The museum, which opened in 1972, owns and displays a collection of artefacts relating to the local area, including banknotes and cheques from the Leominster & Herefordshire Bank, early local postage marks, material from the Leominster and Kington Railway, the Bronze Age Aymestrey burial, and a complete cider mill. It also has a number of works by the Leominster-born artist John Scarlett Davis, including an 1828 self-portrait, and a book of 173 sketches, purchased for £11,000 at auction at Christie's in March 1979.

In 2014 the museum obtained an £8,900 Heritage Lottery Fund grant. for a project called "Rifles and Spades", which commemorated the local effects of World War I. The project, which finished in April 2015, comprised three Open Days at the museum, three public talks, a commemorative event at Leominster Priory attended by 240 people, an exhibition called 'Our Story' which was in Leominster Library for two months before touring various village and school locations, and finally a linked set of education packs that are available to schools.
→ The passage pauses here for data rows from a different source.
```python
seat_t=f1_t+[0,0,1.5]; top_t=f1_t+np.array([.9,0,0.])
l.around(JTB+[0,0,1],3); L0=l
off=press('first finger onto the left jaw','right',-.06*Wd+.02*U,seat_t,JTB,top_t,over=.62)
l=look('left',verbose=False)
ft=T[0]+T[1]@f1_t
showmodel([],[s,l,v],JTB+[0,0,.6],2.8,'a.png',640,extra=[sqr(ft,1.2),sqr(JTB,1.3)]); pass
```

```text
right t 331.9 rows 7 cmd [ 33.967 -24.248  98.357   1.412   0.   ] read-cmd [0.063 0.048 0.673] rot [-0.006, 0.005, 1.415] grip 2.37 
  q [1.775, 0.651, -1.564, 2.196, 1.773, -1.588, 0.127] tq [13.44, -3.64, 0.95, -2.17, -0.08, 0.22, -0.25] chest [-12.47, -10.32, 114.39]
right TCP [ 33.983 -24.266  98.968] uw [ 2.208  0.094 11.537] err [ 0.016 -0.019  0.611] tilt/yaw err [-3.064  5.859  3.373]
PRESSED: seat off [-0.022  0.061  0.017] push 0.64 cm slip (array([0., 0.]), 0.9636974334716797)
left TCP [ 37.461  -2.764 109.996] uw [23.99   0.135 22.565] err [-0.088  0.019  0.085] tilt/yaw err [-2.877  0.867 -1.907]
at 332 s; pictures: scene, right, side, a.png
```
In addition to its permanent displays the museum aims to stage a different temporary exhibition each season. In 2015 there were in fact two: one on the History of Morris Dancing and Mumming in Leominster, entitled 'Here be Dragons!', and 'An Unlikely Champion - A History of Bill Bengry and Bengry Motors'.

The museum building, on Etnam Street, was originally built in 1855 as a mission hall for workers constructing the local railways.